Императорский племянник скинул рубаху, легко вытащил из аккуратного колодца с резным, украшенным фигурками журавлей навесом бадью и с наслаждением опрокинул себе на голову. Стало холодно и очень весело. По-волчьи отряхнувшись, принц распахнул ногой дверь в дом, где ночевали его сигуранты, и жизнерадостно проорал бездельникам, чтоб вставали, еще раз доказав, что, какой бы бурной ни была ночь, он, Луи Гаэльзский, все равно встанет раньше всех.

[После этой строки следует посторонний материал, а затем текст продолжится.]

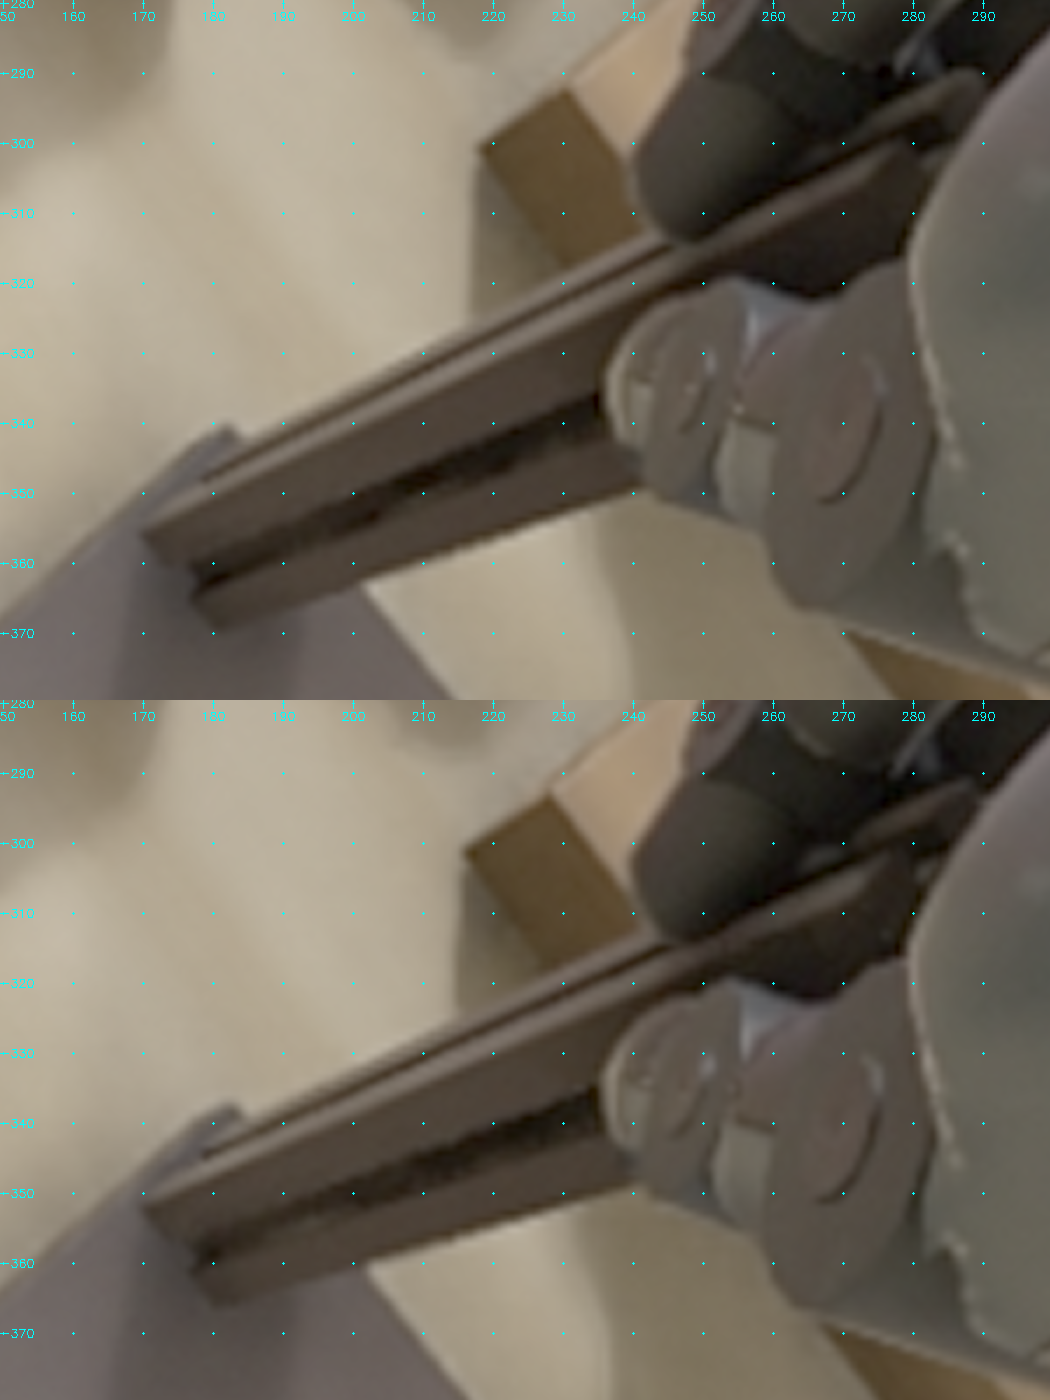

В доме раздалось недовольное ворчание и кряхтенье людей, которым помешали досмотреть предутренний сон, но друзья и сигуранты протестовали недолго. Те, кто связался с полоумным принцем, согласившись разделить с ним его полуизгнание-полуарест, понимали, на что идут. Луи был не из тех, кто будет сидеть в Гаэльзе и замаливать грехи, он постарается наделать кучу новых.